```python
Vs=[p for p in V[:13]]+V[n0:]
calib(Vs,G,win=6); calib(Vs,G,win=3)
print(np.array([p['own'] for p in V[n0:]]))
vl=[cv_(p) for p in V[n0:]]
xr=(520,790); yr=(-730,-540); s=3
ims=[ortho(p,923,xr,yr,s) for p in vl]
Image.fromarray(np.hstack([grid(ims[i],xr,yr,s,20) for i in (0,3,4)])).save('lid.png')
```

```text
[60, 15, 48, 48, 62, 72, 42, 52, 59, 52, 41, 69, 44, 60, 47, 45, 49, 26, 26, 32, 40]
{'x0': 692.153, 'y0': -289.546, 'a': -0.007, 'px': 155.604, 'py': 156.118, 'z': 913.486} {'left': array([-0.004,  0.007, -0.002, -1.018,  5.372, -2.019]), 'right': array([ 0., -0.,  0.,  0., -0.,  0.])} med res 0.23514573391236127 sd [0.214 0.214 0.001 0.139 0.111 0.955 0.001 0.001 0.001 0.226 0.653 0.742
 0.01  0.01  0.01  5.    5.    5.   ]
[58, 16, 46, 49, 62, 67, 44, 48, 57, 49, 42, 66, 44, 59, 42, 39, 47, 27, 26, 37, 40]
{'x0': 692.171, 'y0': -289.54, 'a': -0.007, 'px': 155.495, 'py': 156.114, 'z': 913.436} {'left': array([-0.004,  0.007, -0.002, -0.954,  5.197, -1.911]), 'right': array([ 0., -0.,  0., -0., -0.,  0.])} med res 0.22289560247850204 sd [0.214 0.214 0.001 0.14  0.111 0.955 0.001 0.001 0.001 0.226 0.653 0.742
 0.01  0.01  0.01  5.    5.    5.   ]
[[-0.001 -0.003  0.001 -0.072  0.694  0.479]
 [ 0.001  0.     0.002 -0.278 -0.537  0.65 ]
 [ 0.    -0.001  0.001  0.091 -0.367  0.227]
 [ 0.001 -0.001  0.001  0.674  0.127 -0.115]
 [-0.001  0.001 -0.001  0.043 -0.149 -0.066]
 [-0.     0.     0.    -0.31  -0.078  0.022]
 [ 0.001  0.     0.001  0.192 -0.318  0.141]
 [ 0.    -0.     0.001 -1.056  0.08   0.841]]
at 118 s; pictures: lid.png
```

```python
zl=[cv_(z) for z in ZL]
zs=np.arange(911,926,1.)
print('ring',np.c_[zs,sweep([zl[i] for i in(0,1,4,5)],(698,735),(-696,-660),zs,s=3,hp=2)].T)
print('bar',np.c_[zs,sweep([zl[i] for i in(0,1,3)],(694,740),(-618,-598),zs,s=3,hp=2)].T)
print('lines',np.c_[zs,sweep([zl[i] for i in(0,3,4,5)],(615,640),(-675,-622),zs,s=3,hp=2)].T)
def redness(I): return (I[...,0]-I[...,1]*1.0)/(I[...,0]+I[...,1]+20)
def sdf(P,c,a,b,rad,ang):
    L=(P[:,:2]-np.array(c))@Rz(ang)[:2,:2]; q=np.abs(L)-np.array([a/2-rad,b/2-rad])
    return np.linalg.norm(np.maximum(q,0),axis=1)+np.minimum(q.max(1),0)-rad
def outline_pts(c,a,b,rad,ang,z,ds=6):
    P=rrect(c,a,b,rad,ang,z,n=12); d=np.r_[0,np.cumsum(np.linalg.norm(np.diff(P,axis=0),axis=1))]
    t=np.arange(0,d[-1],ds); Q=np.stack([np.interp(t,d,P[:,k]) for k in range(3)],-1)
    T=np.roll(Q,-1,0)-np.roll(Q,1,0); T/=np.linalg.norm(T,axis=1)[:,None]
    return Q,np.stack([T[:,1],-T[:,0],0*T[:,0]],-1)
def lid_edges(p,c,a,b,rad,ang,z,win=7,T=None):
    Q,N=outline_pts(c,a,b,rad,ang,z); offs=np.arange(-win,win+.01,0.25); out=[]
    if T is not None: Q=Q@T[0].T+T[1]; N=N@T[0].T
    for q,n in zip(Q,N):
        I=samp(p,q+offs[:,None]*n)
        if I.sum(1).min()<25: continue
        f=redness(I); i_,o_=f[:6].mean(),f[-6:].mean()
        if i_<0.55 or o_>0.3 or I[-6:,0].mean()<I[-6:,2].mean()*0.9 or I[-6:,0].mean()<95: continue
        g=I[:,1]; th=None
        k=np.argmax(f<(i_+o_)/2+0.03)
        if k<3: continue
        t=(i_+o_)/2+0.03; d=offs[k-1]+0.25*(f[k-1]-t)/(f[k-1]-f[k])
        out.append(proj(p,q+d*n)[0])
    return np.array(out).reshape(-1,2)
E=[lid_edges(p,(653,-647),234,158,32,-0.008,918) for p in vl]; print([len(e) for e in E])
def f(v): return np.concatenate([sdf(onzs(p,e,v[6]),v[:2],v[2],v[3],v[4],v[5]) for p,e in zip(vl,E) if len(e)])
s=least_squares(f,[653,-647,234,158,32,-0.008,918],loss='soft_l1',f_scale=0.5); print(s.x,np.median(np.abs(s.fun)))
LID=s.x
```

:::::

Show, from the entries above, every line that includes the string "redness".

def redness(I): return (I[...,0]-I[...,1]*1.0)/(I[...,0]+I[...,1]+20)
        f=redness(I); i_,o_=f[:6].mean(),f[-6:].mean()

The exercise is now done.